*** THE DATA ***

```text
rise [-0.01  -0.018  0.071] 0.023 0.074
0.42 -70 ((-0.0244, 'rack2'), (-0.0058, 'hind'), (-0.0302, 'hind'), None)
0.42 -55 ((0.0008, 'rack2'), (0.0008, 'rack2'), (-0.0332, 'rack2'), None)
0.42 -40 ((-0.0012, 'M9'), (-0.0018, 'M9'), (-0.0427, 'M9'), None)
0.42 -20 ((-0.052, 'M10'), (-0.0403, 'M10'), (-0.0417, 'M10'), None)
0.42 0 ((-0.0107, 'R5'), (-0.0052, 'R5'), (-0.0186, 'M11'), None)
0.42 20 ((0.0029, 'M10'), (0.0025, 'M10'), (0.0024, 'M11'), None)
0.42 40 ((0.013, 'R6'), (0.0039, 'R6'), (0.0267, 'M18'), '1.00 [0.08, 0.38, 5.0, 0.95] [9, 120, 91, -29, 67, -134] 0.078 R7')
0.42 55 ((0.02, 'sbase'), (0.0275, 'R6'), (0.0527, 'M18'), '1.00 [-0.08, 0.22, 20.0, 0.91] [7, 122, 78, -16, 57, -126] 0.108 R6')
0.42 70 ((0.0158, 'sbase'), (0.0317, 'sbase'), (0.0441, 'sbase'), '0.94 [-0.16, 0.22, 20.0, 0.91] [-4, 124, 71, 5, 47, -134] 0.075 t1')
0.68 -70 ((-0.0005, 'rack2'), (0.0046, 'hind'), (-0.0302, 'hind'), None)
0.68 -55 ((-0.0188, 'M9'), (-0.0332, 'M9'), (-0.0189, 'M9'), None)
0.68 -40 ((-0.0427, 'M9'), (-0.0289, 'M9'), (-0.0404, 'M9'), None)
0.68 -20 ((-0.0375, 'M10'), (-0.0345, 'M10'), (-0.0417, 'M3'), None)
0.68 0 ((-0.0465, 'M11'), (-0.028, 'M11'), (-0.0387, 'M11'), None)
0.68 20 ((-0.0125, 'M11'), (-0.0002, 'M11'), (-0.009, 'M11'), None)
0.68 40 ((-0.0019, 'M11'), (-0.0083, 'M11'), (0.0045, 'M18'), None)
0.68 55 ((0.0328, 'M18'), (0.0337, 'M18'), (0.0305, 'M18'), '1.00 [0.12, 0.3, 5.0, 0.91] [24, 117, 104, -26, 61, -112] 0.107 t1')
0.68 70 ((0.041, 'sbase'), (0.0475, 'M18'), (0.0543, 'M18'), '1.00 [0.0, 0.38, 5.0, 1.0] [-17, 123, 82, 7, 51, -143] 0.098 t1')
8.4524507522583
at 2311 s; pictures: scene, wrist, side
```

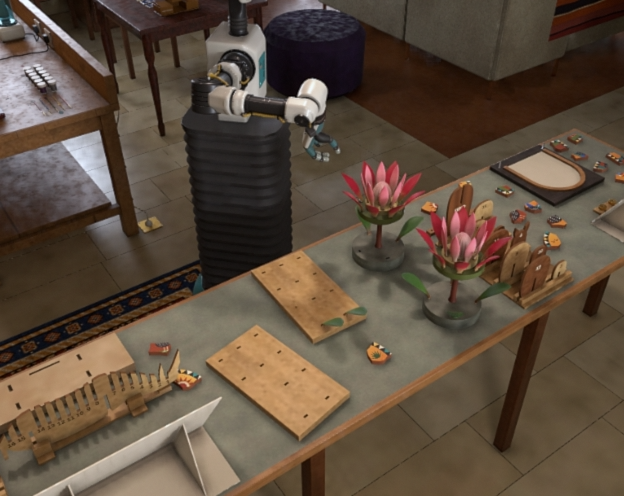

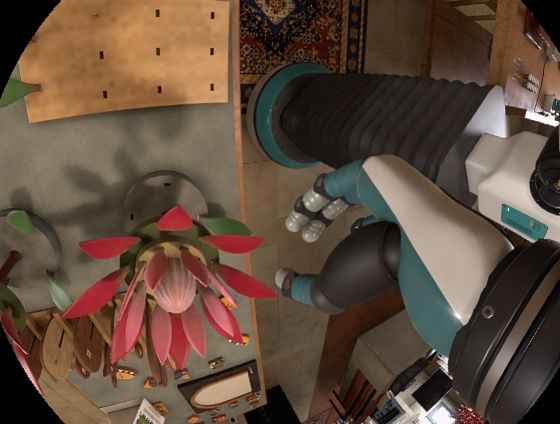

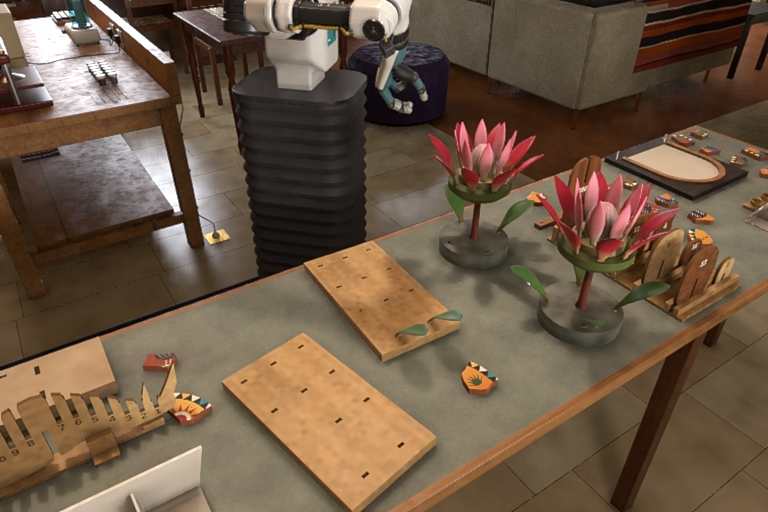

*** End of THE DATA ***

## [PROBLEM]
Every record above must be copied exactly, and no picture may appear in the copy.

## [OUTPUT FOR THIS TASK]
```text
rise [-0.01  -0.018  0.071] 0.023 0.074
0.42 -70 ((-0.0244, 'rack2'), (-0.0058, 'hind'), (-0.0302, 'hind'), None)
0.42 -55 ((0.0008, 'rack2'), (0.0008, 'rack2'), (-0.0332, 'rack2'), None)
0.42 -40 ((-0.0012, 'M9'), (-0.0018, 'M9'), (-0.0427, 'M9'), None)
0.42 -20 ((-0.052, 'M10'), (-0.0403, 'M10'), (-0.0417, 'M10'), None)
0.42 0 ((-0.0107, 'R5'), (-0.0052, 'R5'), (-0.0186, 'M11'), None)
0.42 20 ((0.0029, 'M10'), (0.0025, 'M10'), (0.0024, 'M11'), None)
0.42 40 ((0.013, 'R6'), (0.0039, 'R6'), (0.0267, 'M18'), '1.00 [0.08, 0.38, 5.0, 0.95] [9, 120, 91, -29, 67, -134] 0.078 R7')
0.42 55 ((0.02, 'sbase'), (0.0275, 'R6'), (0.0527, 'M18'), '1.00 [-0.08, 0.22, 20.0, 0.91] [7, 122, 78, -16, 57, -126] 0.108 R6')
0.42 70 ((0.0158, 'sbase'), (0.0317, 'sbase'), (0.0441, 'sbase'), '0.94 [-0.16, 0.22, 20.0, 0.91] [-4, 124, 71, 5, 47, -134] 0.075 t1')
0.68 -70 ((-0.0005, 'rack2'), (0.0046, 'hind'), (-0.0302, 'hind'), None)
0.68 -55 ((-0.0188, 'M9'), (-0.0332, 'M9'), (-0.0189, 'M9'), None)
0.68 -40 ((-0.0427, 'M9'), (-0.0289, 'M9'), (-0.0404, 'M9'), None)
0.68 -20 ((-0.0375, 'M10'), (-0.0345, 'M10'), (-0.0417, 'M3'), None)
0.68 0 ((-0.0465, 'M11'), (-0.028, 'M11'), (-0.0387, 'M11'), None)
0.68 20 ((-0.0125, 'M11'), (-0.0002, 'M11'), (-0.009, 'M11'), None)
0.68 40 ((-0.0019, 'M11'), (-0.0083, 'M11'), (0.0045, 'M18'), None)
0.68 55 ((0.0328, 'M18'), (0.0337, 'M18'), (0.0305, 'M18'), '1.00 [0.12, 0.3, 5.0, 0.91] [24, 117, 104, -26, 61, -112] 0.107 t1')
0.68 70 ((0.041, 'sbase'), (0.0475, 'M18'), (0.0543, 'M18'), '1.00 [0.0, 0.38, 5.0, 1.0] [-17, 123, 82, 7, 51, -143] 0.098 t1')
8.4524507522583
at 2311 s; pictures: scene, wrist, side
```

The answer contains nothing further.